Oggi, invece, ringrazio per avere l'opportunità di parlare fuori da un aula universitaria di uno strumento in cui "credo" fermamente e credo anche di sapere come usarlo: il piano territoriale, nella fattispecie del PTCP, in un'area "vasta" nella quale l'ospitalità - o il sistema turistico - rappresenta una cospicua e concreta opportunità di sviluppo, benessere, ricchezza.
Per onore della memoria devo dire che anche il precedente PTP si è avvalso largamente delle mie competenze e di quelle del COSES complessivamente, ma le sue vicissitudini amministrative e politiche hanno trasferito molte delle idee e delle proposte che sono state elaborate nell'eremo dei libri, delle riviste e delle accademie. Un'occasione non del tutto sfruttata che ha insegnao alla Provincia come non fare.


Come indaghiamo

Fare piano: un mestiere di governance

Un grande dell'urbanistica italiana, Lodovico Quaroni, scrisse che "il piano si fa cercandolo e si trova facendolo": riassumendo in uno slogan suggestivo una caratteristica troppo massacrata dei piani (o del planning, un gerundio molto più appropriato del sostantivo) che è quella della processualità e, ancora di più, degli agenti che questo piano devono cercare e trovare.
Da questo il titolo del mio contributo di oggi che, con un gioco di parole, ribadisce che il piano va "fatto" da qualcuno - in realtà più siamo e meglio è - e nella particolare situazione veneziana deve avere tra gli obiettivi fare più forte il sistema turistico.
E qui vengo ad uno degli elementi caratteristici e ineludibili del PTCP per il turismo veneziano: quello del fare piano, se vogliamo il corrispettivo progettuale di quello che da anni è lo slogan per l'economia in generale "fare sistema", ovvero avere una molteplicità di soggetti che compongono i propri diversi interessi in un obiettivo condiviso, definito per questo strategico.
Tecnicamente, il PTCP si prevede assai diverso dal PTP in quanto una legge regionale ne ha sancito la natura strategica proprio nella duplice sostanza di:

Dico soltanto, per tornarci in seguito, che questa scelta tecnica - la partecipazione come procedura dovuta e la strategia come contenuto del PTCP - ha molto a che vedere con un altro strumento territoriale, conosciuto come place marketing (marketing territoriale) con il quale il turismo ha assoluta consuetudine, poiché da sempre e comunque "vende" un luogo o un insieme di luoghi ad uno specifico target di peculiari consumatori.
In qualche modo, gli anni trascorsi nella vicenda del precedente PTP, non sono passati invano poiché la nuova legge ha deciso per un tipo di planning particolarmente congruente con il territorio turistico.

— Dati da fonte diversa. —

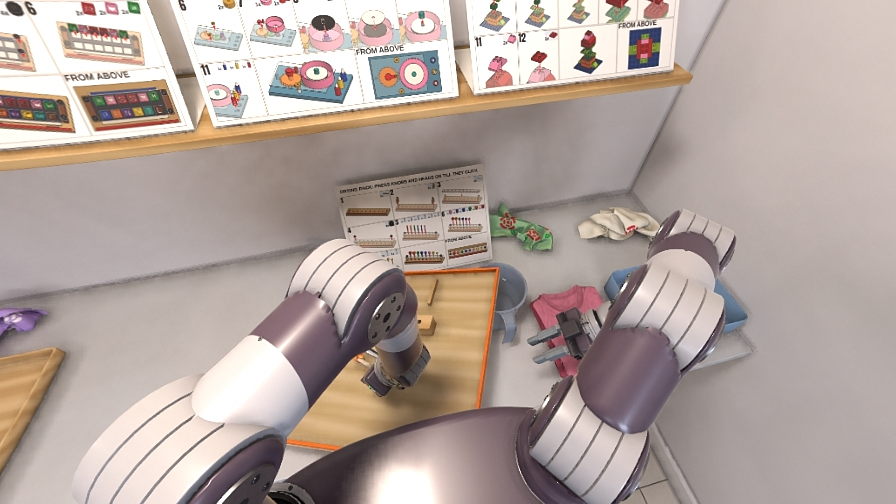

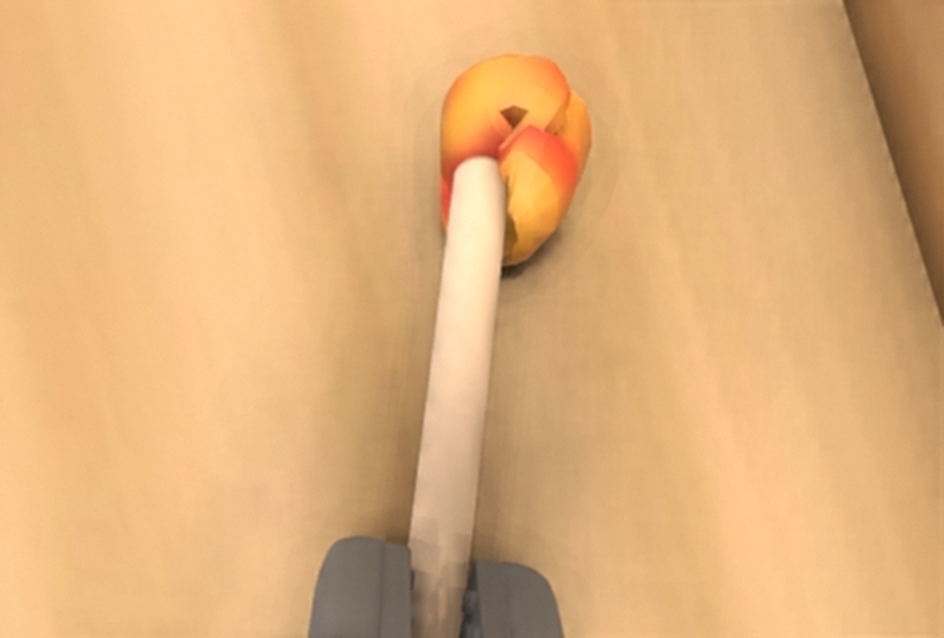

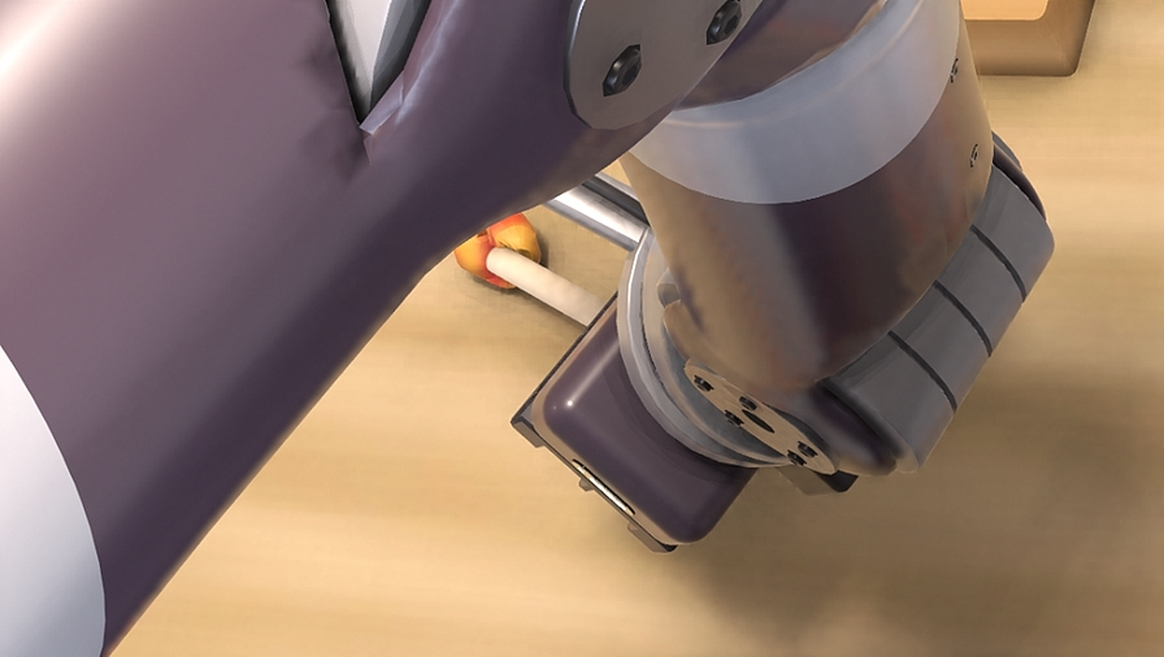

Fare piano: gli attori del turismo e le buone esperienze

In senso inverso l'esperienza turistica, maturata in quasi 50 anni nel territorio provinciale (se guardiamo a Venezia e alle Ville un'esperienza secolare!), potrà dare a questi nuovi strumenti di governo e, quindi, agli altri sistemi economici e sociali, tutto l'apporto di chi ha buone pratiche nel gestire le risorse territoriali "per un cliente" che potrebbe anche scegliere altri luoghi o altre soluzioni. Quando si parla di strategie si significa azioni e modalità per "vincere".
Quando affermo di credere nell'utilità di uno strumento territoriale per il turismo, voglio dire che il prodotto turistico (l'offerta) e il comportamento dei turisti nelle destinazioni, hanno assolutamente bisogno (anche se non sempre consapevolmente e esplicitamente) di disegno dei luoghi, di regole per edificarli o non costruire, di tutela delle risorse, di governo della mobilità, di qualità dell'ambiente e di tutte le altre declinazioni di ciò che oggi si definisce sviluppo sostenibile ma che è sempre stato l'obiettivo principale del planning. Non a caso il WTO, la maggiore organizzazione sopranazionale del turismo, dagli anni Sessanta raccomanda l'uso del planning nello sviluppo dei luoghi turistici.
Laddove il planning (il gerundio, appunto) è supporto allo sviluppo, nella attenuazione degli effetti negativi e nella esaltazione delle potenzialità positive (condivise) e non rigidità, chiusura, divieto, mero controllo.
Anche in questo caso la Provincia, con il PTCP, dovrà anche "trovare, facendo il piano" un assetto di regole e controllo condivisi - prima di tutto con i Comuni - che poi si attueranno nella approvazione (o meno) dei PAT e dei PATI. La legge regionale dice anche che se nei PAT si utseranno procedure concertative si avrà un percorso di approvazione facilitato da parte della Provincia.
In questo processo, è cruciale che - sia i Comuni che la Provincia - si arrivi al coinvolgimento preventivo di tutti gli attori territoriali e non, come l'istituto delle Osservazioni ai Piani sanciva, solo dopo che l'ente progettista ha deliberato.
In questa partecipazione propositiva, prevista dalla legge, ci sarà molto da imparare anche per il sistema turismo notoriamente atomizzato, individualista ed episodico che - però - ha dovuto in parte abituarsi alle azioni concertate e ai progetti condivisi, per esempio con l'esperienza dei cofinanziamenti europei o con i consorzi di promozione.
Le esperienze già promosse dalla Provincia sono state tesaurizzate nell'approccio al PTCP, che ha scelto un metodo, un processo, di coinvolgimento 'ab origine' del tutto diverso da quello del precedente PTP.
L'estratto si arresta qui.